That thought gave me comfort that evening as our entire patrol marched off our demerits together. It even somewhat sustained me during the next day of classes. All of us had been too weary to do more than a cursory job on our assignments, and we were soundly berated by our instructors and given an extra heavy load of study work as punishment. The egalitarian injustice that we laboured under seemed to unite us as we stood straight despite Corporal Dent’s efforts to grind us down.
Yet it did not extend as widely as I’d hoped. United against Dent we might be, but Spink and Trist still chafed one another. They seldom challenged each other directly for our loyalty; the division was now most plain in how they treated Gord.
Gord continued to tutor Spink in his maths, and gained for his efforts a solid friend. Spink’s scores were not astounding, but his marks were solid and passing. We all knew that without Gord’s help, Spink would have been on probation if not expelled from the Academy. Gord was generous with the time he gave Spink, and most of us admired him for it. But after Dent’s accusation about Gord’s birth, Trist began to needle Gord in sly ways. He began to refer to Gord’s drilling of Spink on his basic maths facts as his ‘catechism lesson’. Occasionally, he would refer to Gord as ‘our good bessom’, a term usually reserved for a priest who instructs acolytes. The nickname spread throughout our patrol. I think that Spink and I were the only ones who never jestingly called him ‘Bessom Gord’. On the surface, it was just a play on Gord’s role in drilling Spink on repetitive facts, but the undercurrent was that perhaps, just perhaps, Gord had been intended for the priesthood rather than the military. Every time someone called him Bessom Gord, I felt a small prick of doubt about him. I am sure Gord felt the jab of the possible insult more keenly.

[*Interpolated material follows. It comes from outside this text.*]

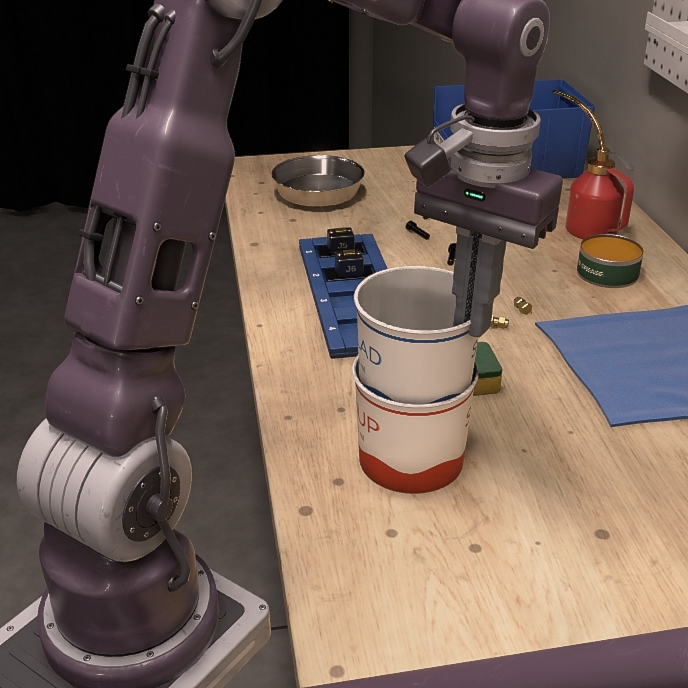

Gord was stoic about it, as he was about almost all the teasing he endured. Stoic as a priest, I one day found myself thinking, and then tried to stifle the thought. He had an almost inhuman capacity to tolerate mockery. I think that even Trist regretted his cruelty the next day when he unthinkingly asked ‘Bessom Gord’ to pass the bread at table, for Corporal Dent immediately seized on the name, and used it at every opportunity. It spread like wildfire from the corporal throughout the second-year cadets who would call mockingly for Bessom Gord to come and bless them as we were marching past them on our way to classes. When that happened, it felt as if the mockery fell on all of us, and I could almost feel the ill will building toward Gord. It was hard not to resent him for the mockery that included us.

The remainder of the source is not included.